The solution needed to be able not only to pick up the gloves, but also open them and position them properly for users. Therefore, the firm chose a swivel arm system and vacuum technology. The vacuum is applied to one side of each glove, enabling the machine to pick it up. The glove is then positioned so that another vacuum from the other side opens it. The gloves are presented to an opening in the dispenser, and users can slide their hands into the machine and into the gloves.

After numerous iterations, the finished product leverages 3D printing for manufacturing, along with waterjet, laser-cutting and computer numeric control machining. Materials include aluminum, stainless steel and acrylic, and the process requires RFID technology to prompt the action. Users must first acquire an RFID-enabled card, the encoded unique ID number of which the system's firmware uses to authorize individuals to access the gloves. To sign into the system, a user would present the card, which contains a 13.56 MHz HF RFID chip compliant with ISO 15693.

The reader at the front of the dispenser captures each tag ID, and users are invited to use the touch screen to enter their information. As those new to the machine input their data, such as the size of gloves they wear and their name, the system links that size with their card ID. From that point forward, they then can use the device touch-free. Each time they acquire new gloves, they first tap the ID badge near the reader, then use a gel dispenser at the front of the machine to sanitize their hands. The reader identifies them, determines the glove size they require and presents the opened gloves inside the apparatus. This process is carried out twice—once for each glove.

The company says the system can reduce glove waste, thereby decreasing a hospital's trash stream and saving money. "This machine is going to help reduce the waste," Shafran says, adding that most importantly, it solves contamination issues. For instance, manually putting on gloves will always require some touching of the gloves' exterior, and if a person's hands are not properly sanitized, infections can result.

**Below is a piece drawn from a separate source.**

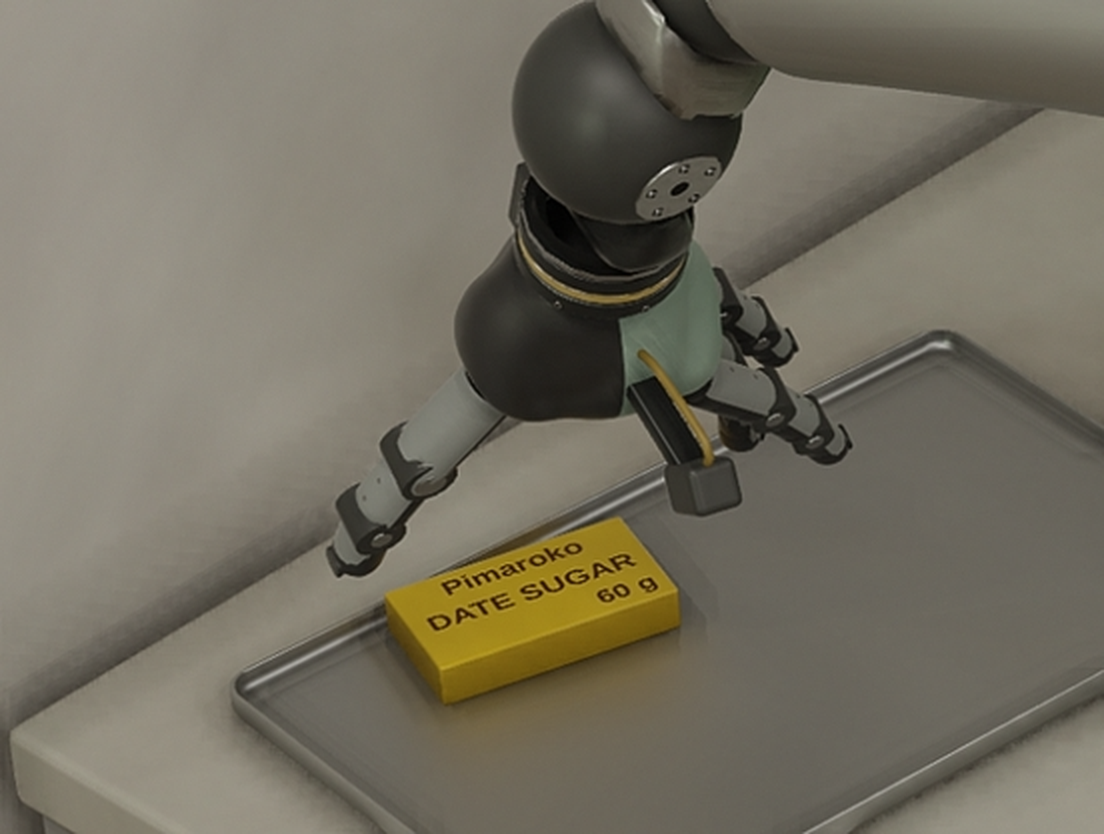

The dispenser data can be captured and stored in a cloud-based server for analytics purposes, Shafran reports. For instance, Texas Medical Technology provides a dashboard to receive, store and analyze the collected RFID tag-read data. By reading each tag ID and linking that information to the individual who owns the RFID card, along with the time, place and date, companies can track the usage of gloves according to size, time or shift. That data can help businesses better manage inventory levels based on usage, as well as determine when individuals may need further training to ensure they are using gloves at proper frequencies.

The company is currently working on other sanitized glove solutions, Shafran says, which include printing a QR code on gloves dispensed to users. With artificial intelligence-based cameras deployed at specific locations, the system thus knows that a glove was used, and even which glove, for surgery or other purposes. "We've been working day and night to make it happen," Shafran states. With the release of the iNitrile machine, the company says it has had numerous requests from healthcare companies. "This is the first product I've seen where we don't have to go to customers—the customers are coming to us."